Dass es aber nicht nur durch eigenes Fehlverhalten zu Problemen kommen kann, haben Joost Jaeger, Jestopher und Clark Burkhardt nun in der Praxis bewiesen. Der von Joost Jaeger bereits im letzten September in der Theorie beschriebene Angriff ermöglicht es einer dritten Partei einen Channel zwischen zwei anderen Nodes lahm zu legen.

Jaeger, der erst kurz zuvor sein Arbeitsverhältnis bei Lightning Labs beendet hatte, postete eine Zusammenfassung der Schwachstelle auf Twitter.

Das Problem

Lightning-Zahlungen funktionieren über HTLCs (Hashed Time Locked Contracts). Über diese Contracts werden die Channelkonditionen nach jeder Zahlung aktualisiert. Bleibt eine Zahlung weder bestätigt noch abgelehnt, bleibt der HTLC der Zahlung im Channel liegen. Je nach Channel-Konfiguration kann jedoch nur eine maximale Anzahl an HTLCs (standard 483 ) gleichzeitig im Channel liegen. Ein Angreifer kann viele kleine Zahlungen zwischen zwei Channelpartnern initiieren, die nicht aufgelöst werden (sogenannte Hodl-Invoices) und das Limit der HTLCs eines Channels ausreizen.

Lightning Griefing
via Joost Jaeger

Ist ein Channel am Limit seiner HTCLs angekommen, wird er inaktiv und kann keine weiteren Zahlungen weiterleiten. Ebenso kann der Channel nicht kooperativ geschlossen werden, da er mit HTLCs gefüllt ist. Es muss also ein Force-Close geschehen um die im Channel gebundene Liquidität wiederzuerlangen. Das fatale dabei: Jede einzelne HTLC, die noch im Channel liegt, wird mit einer On-Chain-Transaktion aufgelöst. Das bedeutet für den Channelbesitzer bis zu 483 Einzeltransaktionen. Weil die Transaktionen im nächsten Block bestätigt werden müssen, muss eine extrem hohe Transaktionsgebühr fällig. Bei 483 Einzeltransaktionen mit 250sat/vbyte wird eine Summe von 3.400.000 sats für die Transaktionsgebühren nötig. Zusätzlich werden nach jedem Force-Close die ehemalige Kapazität des Channels für einen Zeitraum von bis zu 2 Wochen gelockt.

Aufgrund dieser Umstände kann ein Angreifer zwar kein Bitcoin stehlen, doch hohen Schaden anrichten. Beispielsweise könnte eine Lösegeld-Zahlung gefordert werden um die HTLCs aufzulösen und den Channel wieder freizugeben. Da die Kosten für solch einen Angriff bei annähernd null liegen, würden sich solche Angriffe nicht nur auf große Nodes lohnen.

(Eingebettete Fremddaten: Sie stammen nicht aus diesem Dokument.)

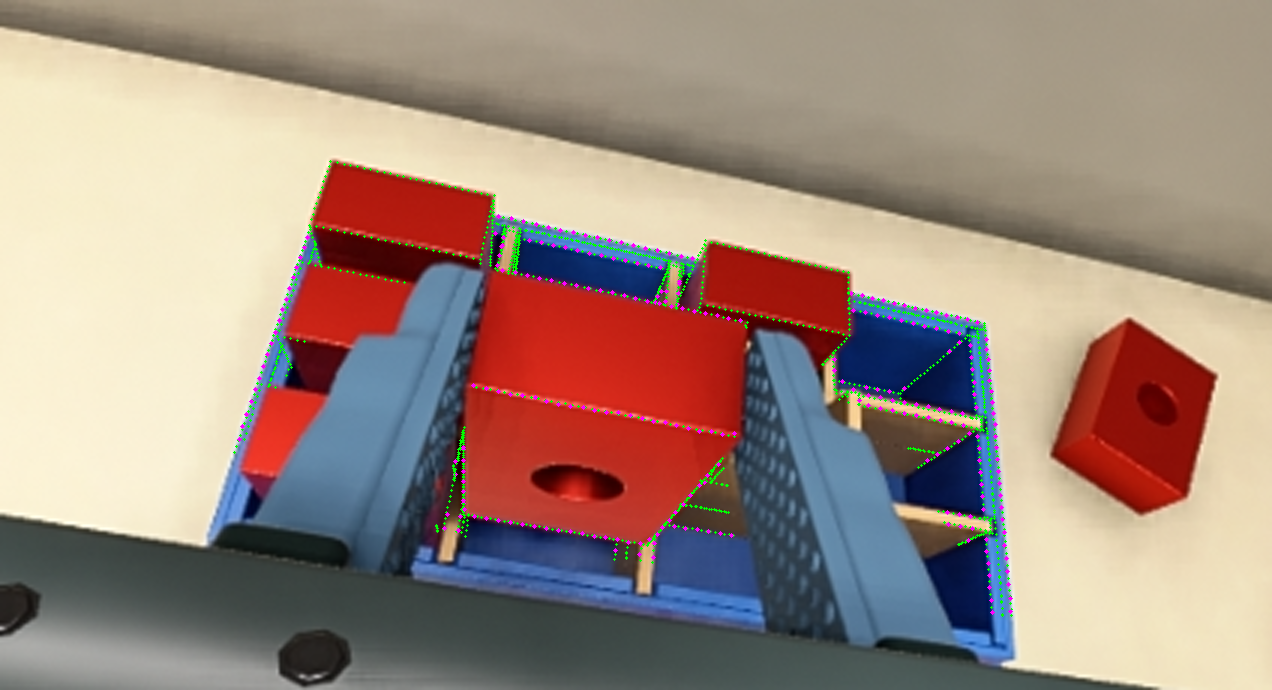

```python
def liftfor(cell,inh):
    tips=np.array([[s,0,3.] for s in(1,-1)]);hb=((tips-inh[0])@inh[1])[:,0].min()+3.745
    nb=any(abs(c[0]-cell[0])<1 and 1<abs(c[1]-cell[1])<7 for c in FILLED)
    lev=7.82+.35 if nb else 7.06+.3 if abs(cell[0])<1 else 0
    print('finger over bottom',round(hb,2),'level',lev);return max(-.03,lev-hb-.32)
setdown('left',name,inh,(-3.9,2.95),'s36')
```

Ein anderer Einsatz könnte das Ausschalten von Channels anderer Routing-Nodes sein, um den Routing-Traffic über den eigenen Node zu erhöhen und so mehr Routing-Gebühren einzunehmen.

Lösungen

Zum aktuellen Zeitpunkt ist noch keine der verfügbaren Lightning-Implementationen vor diesem Angriff geschützt. Und das obwohl Jaeger mit “Circuit Breaker” direkt einen Lösungsansatz vorgeschlagen hat.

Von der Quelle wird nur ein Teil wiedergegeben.